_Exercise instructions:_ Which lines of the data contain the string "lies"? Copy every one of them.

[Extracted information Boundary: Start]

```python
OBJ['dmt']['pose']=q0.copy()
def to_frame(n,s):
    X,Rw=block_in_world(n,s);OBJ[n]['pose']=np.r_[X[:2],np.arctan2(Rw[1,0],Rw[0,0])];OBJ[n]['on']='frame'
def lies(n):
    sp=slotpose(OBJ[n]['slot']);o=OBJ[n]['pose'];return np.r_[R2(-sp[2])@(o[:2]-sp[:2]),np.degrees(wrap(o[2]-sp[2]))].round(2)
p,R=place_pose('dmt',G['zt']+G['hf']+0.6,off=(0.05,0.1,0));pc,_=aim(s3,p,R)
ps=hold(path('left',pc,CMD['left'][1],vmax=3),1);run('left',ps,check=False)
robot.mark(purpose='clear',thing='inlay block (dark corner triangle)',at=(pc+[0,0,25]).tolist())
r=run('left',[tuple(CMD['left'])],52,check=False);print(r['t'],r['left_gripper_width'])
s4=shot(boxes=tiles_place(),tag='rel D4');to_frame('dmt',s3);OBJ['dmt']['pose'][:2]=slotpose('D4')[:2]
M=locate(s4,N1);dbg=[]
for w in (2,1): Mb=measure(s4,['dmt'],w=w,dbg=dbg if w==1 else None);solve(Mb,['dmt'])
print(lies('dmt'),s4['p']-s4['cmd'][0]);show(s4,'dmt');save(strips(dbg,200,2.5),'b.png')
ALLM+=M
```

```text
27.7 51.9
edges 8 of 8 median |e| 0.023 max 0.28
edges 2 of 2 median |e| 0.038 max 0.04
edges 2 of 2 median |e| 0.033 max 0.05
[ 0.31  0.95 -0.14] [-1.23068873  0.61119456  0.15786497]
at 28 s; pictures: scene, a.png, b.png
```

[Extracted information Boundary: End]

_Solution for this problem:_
def lies(n):
print(lies('dmt'),s4['p']-s4['cmd'][0]);show(s4,'dmt');save(strips(dbg,200,2.5),'b.png')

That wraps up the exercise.